HLA-mismatched/haploidentical hematopoietic stem cell transplantation without in vitro T cell depletion for chronic myeloid leukemia: improved outcomes in patients in accelerated phase and blast crisis phase.

作者信息

Xiao-Jun Huang, Lan-Ping Xu, Kai-Yan Liu, Dai-Hong Liu, Huan Chen, Wei Han, Yu-Hong Chen, Jing-Zhi Wang, Yao Chen, Xiao-Hui Zhang, Hong-Xia Shi, Dao-Pei Lu

机构信息

Peking University Institute of Hematology, People's Hospital, Beijing, China.

出版信息

Ann Med. 2008;40(6):444-55. doi: 10.1080/07853890801908903.

Abstract

BACKGROUND

Allogeneic hematopoietic stem cell transplantation (allo-HSCT) remains the only proven curative therapy for chronic myeloid leukemia (CML), but lack of human leukocyte antigen (HLA)-matched sibling or unrelated donors has restricted its application.
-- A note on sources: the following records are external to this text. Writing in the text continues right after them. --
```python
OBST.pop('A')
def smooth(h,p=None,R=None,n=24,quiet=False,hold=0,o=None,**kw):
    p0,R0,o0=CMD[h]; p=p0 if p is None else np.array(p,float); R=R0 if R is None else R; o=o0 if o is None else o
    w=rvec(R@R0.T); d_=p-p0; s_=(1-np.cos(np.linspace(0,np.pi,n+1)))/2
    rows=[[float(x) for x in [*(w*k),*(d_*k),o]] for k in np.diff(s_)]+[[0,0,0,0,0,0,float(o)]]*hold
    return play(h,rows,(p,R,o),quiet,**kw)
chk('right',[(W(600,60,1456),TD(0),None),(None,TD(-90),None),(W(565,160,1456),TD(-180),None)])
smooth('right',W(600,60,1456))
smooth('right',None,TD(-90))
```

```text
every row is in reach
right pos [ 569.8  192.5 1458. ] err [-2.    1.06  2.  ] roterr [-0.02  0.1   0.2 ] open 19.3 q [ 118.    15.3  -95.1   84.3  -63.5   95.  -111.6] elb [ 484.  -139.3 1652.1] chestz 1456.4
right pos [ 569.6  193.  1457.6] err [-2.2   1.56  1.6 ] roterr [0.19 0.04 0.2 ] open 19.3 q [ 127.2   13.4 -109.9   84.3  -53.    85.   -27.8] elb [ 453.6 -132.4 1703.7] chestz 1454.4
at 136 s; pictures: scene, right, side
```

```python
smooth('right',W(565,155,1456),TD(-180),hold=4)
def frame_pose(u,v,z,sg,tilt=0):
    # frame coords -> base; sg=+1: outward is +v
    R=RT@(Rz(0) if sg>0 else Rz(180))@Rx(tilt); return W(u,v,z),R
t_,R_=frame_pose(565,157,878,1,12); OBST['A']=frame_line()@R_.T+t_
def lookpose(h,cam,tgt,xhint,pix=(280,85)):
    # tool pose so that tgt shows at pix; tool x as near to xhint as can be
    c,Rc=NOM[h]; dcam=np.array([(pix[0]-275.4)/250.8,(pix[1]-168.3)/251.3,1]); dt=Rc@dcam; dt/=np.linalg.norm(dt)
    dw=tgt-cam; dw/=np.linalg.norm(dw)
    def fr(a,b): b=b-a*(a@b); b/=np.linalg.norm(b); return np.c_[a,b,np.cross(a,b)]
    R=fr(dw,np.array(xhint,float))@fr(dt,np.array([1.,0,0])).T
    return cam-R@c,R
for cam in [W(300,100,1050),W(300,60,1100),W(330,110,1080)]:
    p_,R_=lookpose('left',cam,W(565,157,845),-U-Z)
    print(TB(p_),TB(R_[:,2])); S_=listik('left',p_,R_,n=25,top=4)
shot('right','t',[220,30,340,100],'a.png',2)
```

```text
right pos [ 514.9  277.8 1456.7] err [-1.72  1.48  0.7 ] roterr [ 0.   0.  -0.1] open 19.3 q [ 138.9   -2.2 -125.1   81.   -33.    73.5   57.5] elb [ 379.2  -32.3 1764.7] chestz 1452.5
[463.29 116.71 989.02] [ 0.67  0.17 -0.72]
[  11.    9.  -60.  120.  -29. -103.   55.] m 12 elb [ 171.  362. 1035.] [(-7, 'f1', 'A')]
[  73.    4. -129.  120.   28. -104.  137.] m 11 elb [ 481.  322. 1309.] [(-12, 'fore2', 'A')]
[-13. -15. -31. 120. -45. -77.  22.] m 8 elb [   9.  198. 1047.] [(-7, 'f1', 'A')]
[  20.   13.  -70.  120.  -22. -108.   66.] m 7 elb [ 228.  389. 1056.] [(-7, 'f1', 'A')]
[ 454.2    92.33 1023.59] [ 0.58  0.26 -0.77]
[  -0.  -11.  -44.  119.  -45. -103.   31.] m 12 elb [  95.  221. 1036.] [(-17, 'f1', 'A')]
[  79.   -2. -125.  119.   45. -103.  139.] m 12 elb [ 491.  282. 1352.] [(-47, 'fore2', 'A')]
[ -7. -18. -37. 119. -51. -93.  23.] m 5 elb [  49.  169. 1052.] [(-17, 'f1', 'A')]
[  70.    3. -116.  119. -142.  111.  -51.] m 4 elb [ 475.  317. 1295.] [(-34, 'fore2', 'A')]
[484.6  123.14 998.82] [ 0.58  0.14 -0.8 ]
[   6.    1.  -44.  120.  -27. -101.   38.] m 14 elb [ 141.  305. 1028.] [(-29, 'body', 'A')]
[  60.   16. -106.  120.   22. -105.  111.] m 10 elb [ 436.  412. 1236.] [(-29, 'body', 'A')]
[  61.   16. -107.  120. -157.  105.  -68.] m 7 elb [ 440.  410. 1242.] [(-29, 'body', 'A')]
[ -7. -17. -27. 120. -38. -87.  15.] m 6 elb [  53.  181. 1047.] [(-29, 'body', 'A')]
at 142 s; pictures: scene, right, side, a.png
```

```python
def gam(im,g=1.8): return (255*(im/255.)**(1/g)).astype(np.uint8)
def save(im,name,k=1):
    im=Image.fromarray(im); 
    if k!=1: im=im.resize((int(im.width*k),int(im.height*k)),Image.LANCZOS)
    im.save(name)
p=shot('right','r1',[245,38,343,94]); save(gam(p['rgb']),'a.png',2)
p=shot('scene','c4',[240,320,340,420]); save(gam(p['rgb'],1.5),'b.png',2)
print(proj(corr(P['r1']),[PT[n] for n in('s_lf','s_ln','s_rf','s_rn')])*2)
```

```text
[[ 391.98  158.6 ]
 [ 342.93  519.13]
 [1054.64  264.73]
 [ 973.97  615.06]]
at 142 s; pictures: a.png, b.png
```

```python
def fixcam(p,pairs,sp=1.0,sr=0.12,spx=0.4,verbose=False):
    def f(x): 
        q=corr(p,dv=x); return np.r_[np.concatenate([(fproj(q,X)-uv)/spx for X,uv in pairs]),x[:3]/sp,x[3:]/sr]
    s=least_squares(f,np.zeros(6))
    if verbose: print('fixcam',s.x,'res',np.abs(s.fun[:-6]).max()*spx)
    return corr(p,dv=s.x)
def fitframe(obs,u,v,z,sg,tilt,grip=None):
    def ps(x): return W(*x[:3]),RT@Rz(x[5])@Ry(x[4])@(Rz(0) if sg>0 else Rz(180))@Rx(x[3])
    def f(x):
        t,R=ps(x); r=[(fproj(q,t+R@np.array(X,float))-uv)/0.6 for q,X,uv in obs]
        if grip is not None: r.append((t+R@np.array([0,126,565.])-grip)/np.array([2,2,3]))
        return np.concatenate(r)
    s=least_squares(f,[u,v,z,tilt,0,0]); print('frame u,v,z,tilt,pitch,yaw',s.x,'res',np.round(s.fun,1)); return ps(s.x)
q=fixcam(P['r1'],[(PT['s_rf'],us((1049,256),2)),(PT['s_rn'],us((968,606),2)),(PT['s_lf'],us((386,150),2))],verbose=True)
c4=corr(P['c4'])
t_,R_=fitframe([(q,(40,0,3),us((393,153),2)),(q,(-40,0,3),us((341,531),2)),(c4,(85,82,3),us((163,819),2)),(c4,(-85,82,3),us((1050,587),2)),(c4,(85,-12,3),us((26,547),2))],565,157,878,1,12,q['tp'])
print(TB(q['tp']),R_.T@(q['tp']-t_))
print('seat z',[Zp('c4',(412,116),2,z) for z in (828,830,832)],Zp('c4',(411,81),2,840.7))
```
Recently, we developed an effective method for haploidentical allo-HSCT achieving comparable outcomes to HLA-identical transplantation.

AIM

To evaluate the outcomes of CML patients who underwent haploidentical allo-HSCT.

METHODS

Ninety-three patients were treated with a modified busulfan (BU)/cyclophosphamide (CY) 2 regimen, including antithymocyte globulin followed by unmanipulated blood and marrow transplantation.

RESULTS

Our data showed that the cumulative incidence of acute graft-versus-host disease (GVHD) was 64.52%, and grade III-IV was 26.45%, 61.79% had chronic GVHD, and 28.93% had extensive chronic GVHD. Non-relapse mortality varied at 8.72% (100 days), 20.72% (1 year) and 20.72% (2 years). Probability of 1-year and 4-year leukemia-free survival was similar in chronic phase (CP) 1, CP2/CR2, accelerated phase, and blast crisis patients. Probability of 4-year overall survival varied as 76.5% (CP1), 85.7% (CP2/CR2), 73.3% (accelerated phase), and 61.5% (blast crisis). Multivariate analysis indicated that factors affecting transplantation outcomes were HLA-B+DR mismatches versus others for II-III acute GVHD and III-IV acute GVHD, the stage of disease at transplantation for relapse, and the time from diagnosis to transplantation for leukemia-free survival, overall survival, and transplantation-related mortality. In our protocol, survival of HSCT for advanced CML was similar to stable stage.

CONCLUSIONS

For patients lacking an HLA-identical related donor, haploidentical relatives are alternative HSCT donors.

摘要

背景

异基因造血干细胞移植(allo-HSCT)仍然是慢性粒细胞白血病(CML)唯一经证实的治愈性疗法,但缺乏人类白细胞抗原(HLA)匹配的同胞或无关供体限制了其应用。最近,我们开发了一种有效的单倍体相合allo-HSCT方法,其疗效与HLA相合移植相当。

目的

评估接受单倍体相合allo-HSCT的CML患者的疗效。

方法

93例患者接受改良白消安(BU)/环磷酰胺(CY)2方案治疗,包括抗胸腺细胞球蛋白,随后进行未处理的血液和骨髓移植。

结果

我们的数据显示,急性移植物抗宿主病(GVHD)的累积发生率为64.52%,III-IV级为26.45%,61.79%发生慢性GVHD,28.93%发生广泛慢性GVHD。非复发死亡率在100天时为8.72%,1年时为20.72%,2年时为20.72%。慢性期(CP)1、CP2/CR2、加速期和急变期患者1年和4年无白血病生存率相似。4年总生存率在CP1为76.5%,CP2/CR2为85.7%,加速期为73.3%,急变期为61.5%。多因素分析表明,影响移植结果的因素包括II-III级急性GVHD和III-IV级急性GVHD中HLA-B+DR错配与其他情况、移植时疾病分期与复发、从诊断到移植的时间与无白血病生存率、总生存率及移植相关死亡率。在我们的方案中,晚期CML患者HSCT的生存率与稳定期相似。

结论

对于缺乏HLA相合相关供体的患者,单倍体相合亲属是HSCT的替代供体。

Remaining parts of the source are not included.